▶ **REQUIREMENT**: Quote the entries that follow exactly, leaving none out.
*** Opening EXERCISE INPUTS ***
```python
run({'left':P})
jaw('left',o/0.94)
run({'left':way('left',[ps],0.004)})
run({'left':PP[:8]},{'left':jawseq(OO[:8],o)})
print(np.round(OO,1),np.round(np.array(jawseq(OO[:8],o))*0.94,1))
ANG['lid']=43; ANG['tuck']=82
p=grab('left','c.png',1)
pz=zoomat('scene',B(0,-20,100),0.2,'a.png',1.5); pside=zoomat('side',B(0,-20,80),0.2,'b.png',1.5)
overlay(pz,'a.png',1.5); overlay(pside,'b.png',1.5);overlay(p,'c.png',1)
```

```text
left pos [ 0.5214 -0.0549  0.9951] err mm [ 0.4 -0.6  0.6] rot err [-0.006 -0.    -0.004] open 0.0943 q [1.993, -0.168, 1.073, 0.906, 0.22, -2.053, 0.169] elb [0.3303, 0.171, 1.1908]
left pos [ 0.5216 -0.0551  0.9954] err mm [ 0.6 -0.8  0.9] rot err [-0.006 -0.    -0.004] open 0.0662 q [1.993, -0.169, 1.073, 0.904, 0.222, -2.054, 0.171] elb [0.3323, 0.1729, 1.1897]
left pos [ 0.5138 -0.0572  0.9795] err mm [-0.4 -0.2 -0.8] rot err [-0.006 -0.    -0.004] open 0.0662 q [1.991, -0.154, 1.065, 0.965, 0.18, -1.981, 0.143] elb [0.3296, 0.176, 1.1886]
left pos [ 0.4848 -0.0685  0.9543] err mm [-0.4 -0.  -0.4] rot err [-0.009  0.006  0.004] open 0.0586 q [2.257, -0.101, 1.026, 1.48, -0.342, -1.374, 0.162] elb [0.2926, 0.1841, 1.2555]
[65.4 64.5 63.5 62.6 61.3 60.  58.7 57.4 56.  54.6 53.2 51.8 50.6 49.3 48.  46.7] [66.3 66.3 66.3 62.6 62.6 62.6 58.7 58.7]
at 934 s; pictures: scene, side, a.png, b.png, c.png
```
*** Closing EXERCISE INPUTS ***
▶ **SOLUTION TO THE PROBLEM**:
```python
run({'left':P})
jaw('left',o/0.94)
run({'left':way('left',[ps],0.004)})
run({'left':PP[:8]},{'left':jawseq(OO[:8],o)})
print(np.round(OO,1),np.round(np.array(jawseq(OO[:8],o))*0.94,1))
ANG['lid']=43; ANG['tuck']=82
p=grab('left','c.png',1)
pz=zoomat('scene',B(0,-20,100),0.2,'a.png',1.5); pside=zoomat('side',B(0,-20,80),0.2,'b.png',1.5)
overlay(pz,'a.png',1.5); overlay(pside,'b.png',1.5);overlay(p,'c.png',1)
```

```text
left pos [ 0.5214 -0.0549  0.9951] err mm [ 0.4 -0.6  0.6] rot err [-0.006 -0.    -0.004] open 0.0943 q [1.993, -0.168, 1.073, 0.906, 0.22, -2.053, 0.169] elb [0.3303, 0.171, 1.1908]
left pos [ 0.5216 -0.0551  0.9954] err mm [ 0.6 -0.8  0.9] rot err [-0.006 -0.    -0.004] open 0.0662 q [1.993, -0.169, 1.073, 0.904, 0.222, -2.054, 0.171] elb [0.3323, 0.1729, 1.1897]
left pos [ 0.5138 -0.0572  0.9795] err mm [-0.4 -0.2 -0.8] rot err [-0.006 -0.    -0.004] open 0.0662 q [1.991, -0.154, 1.065, 0.965, 0.18, -1.981, 0.143] elb [0.3296, 0.176, 1.1886]
left pos [ 0.4848 -0.0685  0.9543] err mm [-0.4 -0.  -0.4] rot err [-0.009  0.006  0.004] open 0.0586 q [2.257, -0.101, 1.026, 1.48, -0.342, -1.374, 0.162] elb [0.2926, 0.1841, 1.2555]
[65.4 64.5 63.5 62.6 61.3 60.  58.7 57.4 56.  54.6 53.2 51.8 50.6 49.3 48.  46.7] [66.3 66.3 66.3 62.6 62.6 62.6 58.7 58.7]
at 934 s; pictures: scene, side, a.png, b.png, c.png
```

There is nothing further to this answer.